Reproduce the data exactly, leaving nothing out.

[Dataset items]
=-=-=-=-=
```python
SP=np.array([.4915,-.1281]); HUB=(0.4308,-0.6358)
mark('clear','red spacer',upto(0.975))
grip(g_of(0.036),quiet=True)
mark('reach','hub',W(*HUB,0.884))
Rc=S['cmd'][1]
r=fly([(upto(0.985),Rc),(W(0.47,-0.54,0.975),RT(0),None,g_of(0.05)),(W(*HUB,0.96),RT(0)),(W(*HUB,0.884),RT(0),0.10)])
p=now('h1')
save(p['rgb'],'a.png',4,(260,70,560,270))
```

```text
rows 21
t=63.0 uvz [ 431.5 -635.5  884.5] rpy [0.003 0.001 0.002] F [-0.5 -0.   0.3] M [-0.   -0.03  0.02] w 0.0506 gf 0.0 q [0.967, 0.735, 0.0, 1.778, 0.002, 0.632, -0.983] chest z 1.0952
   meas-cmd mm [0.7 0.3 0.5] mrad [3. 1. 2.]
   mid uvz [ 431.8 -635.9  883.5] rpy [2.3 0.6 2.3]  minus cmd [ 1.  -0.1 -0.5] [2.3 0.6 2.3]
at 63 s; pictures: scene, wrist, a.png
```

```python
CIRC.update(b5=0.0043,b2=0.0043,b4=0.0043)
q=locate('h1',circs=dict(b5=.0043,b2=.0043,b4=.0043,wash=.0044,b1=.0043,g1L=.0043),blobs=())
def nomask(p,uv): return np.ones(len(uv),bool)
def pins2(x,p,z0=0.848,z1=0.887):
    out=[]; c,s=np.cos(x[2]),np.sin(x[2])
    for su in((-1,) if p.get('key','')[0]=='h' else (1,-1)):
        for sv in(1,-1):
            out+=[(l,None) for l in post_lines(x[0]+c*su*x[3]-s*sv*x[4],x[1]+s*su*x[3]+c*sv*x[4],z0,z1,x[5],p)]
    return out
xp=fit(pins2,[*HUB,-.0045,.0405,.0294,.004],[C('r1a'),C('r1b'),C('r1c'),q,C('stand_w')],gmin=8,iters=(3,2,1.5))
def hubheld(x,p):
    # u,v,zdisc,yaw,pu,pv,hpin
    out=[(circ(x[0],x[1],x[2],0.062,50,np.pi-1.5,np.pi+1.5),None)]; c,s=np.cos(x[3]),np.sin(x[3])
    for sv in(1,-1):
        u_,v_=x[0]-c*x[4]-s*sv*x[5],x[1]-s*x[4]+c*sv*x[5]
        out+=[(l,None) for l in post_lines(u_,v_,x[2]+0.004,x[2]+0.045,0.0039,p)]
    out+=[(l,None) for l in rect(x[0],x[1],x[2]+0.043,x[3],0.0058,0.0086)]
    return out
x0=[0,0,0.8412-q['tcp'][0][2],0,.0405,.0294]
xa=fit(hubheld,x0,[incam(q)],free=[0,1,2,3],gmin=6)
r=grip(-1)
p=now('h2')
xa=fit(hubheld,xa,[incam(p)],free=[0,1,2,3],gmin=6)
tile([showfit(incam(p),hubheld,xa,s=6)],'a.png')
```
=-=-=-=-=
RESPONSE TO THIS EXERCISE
```python
SP=np.array([.4915,-.1281]); HUB=(0.4308,-0.6358)
mark('clear','red spacer',upto(0.975))
grip(g_of(0.036),quiet=True)
mark('reach','hub',W(*HUB,0.884))
Rc=S['cmd'][1]
r=fly([(upto(0.985),Rc),(W(0.47,-0.54,0.975),RT(0),None,g_of(0.05)),(W(*HUB,0.96),RT(0)),(W(*HUB,0.884),RT(0),0.10)])
p=now('h1')
save(p['rgb'],'a.png',4,(260,70,560,270))
```

```text
rows 21
t=63.0 uvz [ 431.5 -635.5  884.5] rpy [0.003 0.001 0.002] F [-0.5 -0.   0.3] M [-0.   -0.03  0.02] w 0.0506 gf 0.0 q [0.967, 0.735, 0.0, 1.778, 0.002, 0.632, -0.983] chest z 1.0952
   meas-cmd mm [0.7 0.3 0.5] mrad [3. 1. 2.]
   mid uvz [ 431.8 -635.9  883.5] rpy [2.3 0.6 2.3]  minus cmd [ 1.  -0.1 -0.5] [2.3 0.6 2.3]
at 63 s; pictures: scene, wrist, a.png
```

```python
CIRC.update(b5=0.0043,b2=0.0043,b4=0.0043)
q=locate('h1',circs=dict(b5=.0043,b2=.0043,b4=.0043,wash=.0044,b1=.0043,g1L=.0043),blobs=())
def nomask(p,uv): return np.ones(len(uv),bool)
def pins2(x,p,z0=0.848,z1=0.887):
    out=[]; c,s=np.cos(x[2]),np.sin(x[2])
    for su in((-1,) if p.get('key','')[0]=='h' else (1,-1)):
        for sv in(1,-1):
            out+=[(l,None) for l in post_lines(x[0]+c*su*x[3]-s*sv*x[4],x[1]+s*su*x[3]+c*sv*x[4],z0,z1,x[5],p)]
    return out
xp=fit(pins2,[*HUB,-.0045,.0405,.0294,.004],[C('r1a'),C('r1b'),C('r1c'),q,C('stand_w')],gmin=8,iters=(3,2,1.5))
def hubheld(x,p):
    # u,v,zdisc,yaw,pu,pv,hpin
    out=[(circ(x[0],x[1],x[2],0.062,50,np.pi-1.5,np.pi+1.5),None)]; c,s=np.cos(x[3]),np.sin(x[3])
    for sv in(1,-1):
        u_,v_=x[0]-c*x[4]-s*sv*x[5],x[1]-s*x[4]+c*sv*x[5]
        out+=[(l,None) for l in post_lines(u_,v_,x[2]+0.004,x[2]+0.045,0.0039,p)]
    out+=[(l,None) for l in rect(x[0],x[1],x[2]+0.043,x[3],0.0058,0.0086)]
    return out
x0=[0,0,0.8412-q['tcp'][0][2],0,.0405,.0294]
xa=fit(hubheld,x0,[incam(q)],free=[0,1,2,3],gmin=6)
r=grip(-1)
p=now('h2')
xa=fit(hubheld,xa,[incam(p)],free=[0,1,2,3],gmin=6)
tile([showfit(incam(p),hubheld,xa,s=6)],'a.png')
```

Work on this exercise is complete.